The encyclopedic art museum and the mid-sized regional public art gallery might share similar mandates—bringing art to people, and people to art—but their means of doing so vary widely. The AGO brings in approximately one million visitors per year; the MacLaren, roughly 50,000. During a pandemic, museums offer both relief from anxiety and the very real risk of infection. The means of mitigating the risk of transmission—managing crowd size, timed ticketing, and instituting visitor tracking—are significant barriers to access, particularly when considering those who might need us most at this critical moment. We have spent significant time consulting with public health officials and our internal pandemic response teams—often with no representation from front-line educational and visitor services staff, who bore the brunt of museum layoffs—but we have failed to listen in myriad other ways. We’re not speaking enough to our local communities and, often, the artists whose work goes on our walls and in our galleries.

So what does it mean to hold space in a pandemic? Can we conceive of this pandemic as one crisis in a context of ongoing crises, which include state violence against BIPOC communities, mass gentrification, the opioid epidemic, and increasing socioeconomic inequality? We know that the literal chill of the gallery is felt differently by men than it is by women[6]—studies of indoor air temperatures have shown us how air conditioning is a gendered science—but there are other chills in these privileged spaces as well. The affective chill of uniformed security staff who police our interactions with the artworks on view; etiquette signage which emphasizes what we must not do, not what is possible to do; and the sometimes-incomprehensible language of museum didactics contribute to environments that feel hostile or unwelcoming to many. We would be curious if an institution has ever asked an artist whether they wanted uniformed security stationed alongside one of their works, or if placing a guard in its proximity might be a conceptual or emotional barrier against a true engagement with their work? And what of our Covid precautions, which reduce the amount of interpretive aids, increase scrutiny from museum staff, and require significant planning and pre-booking to access exhibitions?

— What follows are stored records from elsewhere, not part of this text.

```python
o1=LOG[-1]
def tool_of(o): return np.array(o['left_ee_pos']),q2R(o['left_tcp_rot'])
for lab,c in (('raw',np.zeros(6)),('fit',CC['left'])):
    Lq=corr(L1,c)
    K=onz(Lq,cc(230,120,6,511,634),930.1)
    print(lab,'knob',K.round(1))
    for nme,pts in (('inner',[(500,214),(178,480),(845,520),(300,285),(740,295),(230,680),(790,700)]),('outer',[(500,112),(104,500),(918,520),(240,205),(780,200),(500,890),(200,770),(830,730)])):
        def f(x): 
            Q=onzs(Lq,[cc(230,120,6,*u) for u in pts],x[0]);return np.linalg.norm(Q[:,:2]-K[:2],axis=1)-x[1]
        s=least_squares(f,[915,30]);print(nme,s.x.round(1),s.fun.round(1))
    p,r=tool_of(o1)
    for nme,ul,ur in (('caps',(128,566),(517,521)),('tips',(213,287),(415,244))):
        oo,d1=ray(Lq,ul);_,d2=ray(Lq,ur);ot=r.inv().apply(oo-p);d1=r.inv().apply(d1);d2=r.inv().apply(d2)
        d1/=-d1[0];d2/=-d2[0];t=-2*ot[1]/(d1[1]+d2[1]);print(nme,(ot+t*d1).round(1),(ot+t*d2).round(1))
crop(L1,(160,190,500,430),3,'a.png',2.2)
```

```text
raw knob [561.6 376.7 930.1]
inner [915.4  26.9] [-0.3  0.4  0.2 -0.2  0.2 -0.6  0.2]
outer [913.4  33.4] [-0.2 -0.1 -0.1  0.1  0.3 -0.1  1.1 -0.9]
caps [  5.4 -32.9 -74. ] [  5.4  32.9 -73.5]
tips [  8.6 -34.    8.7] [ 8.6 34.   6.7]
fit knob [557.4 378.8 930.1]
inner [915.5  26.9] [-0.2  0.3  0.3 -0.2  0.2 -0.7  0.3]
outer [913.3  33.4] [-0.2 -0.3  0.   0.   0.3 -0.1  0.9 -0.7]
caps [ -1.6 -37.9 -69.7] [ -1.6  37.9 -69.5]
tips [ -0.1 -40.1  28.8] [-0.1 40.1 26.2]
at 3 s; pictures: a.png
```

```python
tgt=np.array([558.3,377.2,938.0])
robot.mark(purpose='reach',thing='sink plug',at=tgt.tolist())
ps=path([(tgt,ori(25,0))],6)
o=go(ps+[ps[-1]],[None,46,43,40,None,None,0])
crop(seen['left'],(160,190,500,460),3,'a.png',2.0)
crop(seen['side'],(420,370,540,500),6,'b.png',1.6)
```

While ensuring the wellbeing of staff and visitors is paramount, it is also our responsibility to counteract the exacerbation of problems of access and inequality. Limited numbers of visitors, members-only access, online booking, and reduced hours will amplify forms of privilege and barriers that museums have, for many years, been making efforts to break down. A clarifying question might be: for whom are we reopening, and is that the audience that needs us most at this time? Can we widen our mandate to those who live in overcrowded housing developments—often our closest neighbors in the downtown cores we inhabit—and those who have been historically marginalized within our institutions? We have the space, but not always the will, to re-envision ourselves as hyper-local, particularly when our local communities aren’t major donors, spendy tourists, or those with significant cultural capital. Can we take steps towards equity with the same urgency that we’ve employed in our Covid-19 task forces? And what can we carry forward from this experience, knowing that this is a rare opportunity to create transformative change within our troubled field?

 

 

[1] CHAPTER 4: MUSEUM COLLECTIONS ENVIRONMENT NPS Museum Handbook, Part I (2016) 4:1 Museum Collections Environment https://www.nps.gov/museum/publications/MHI/MHI.pdf

[2] https://news.artnet.com/art-world/museum-open-letters-activism-1894150

[3] https://www.tandfonline.com/doi/pdf/10.1080/10598650.2017.1306664

[4] Naloxone is an opioid antidote and can reverse the potentially fatal effects of an overdose. Naloxone kits are an important harm-reduction tool and are increasingly carried by organizations and businesses where opiate overdoses are common.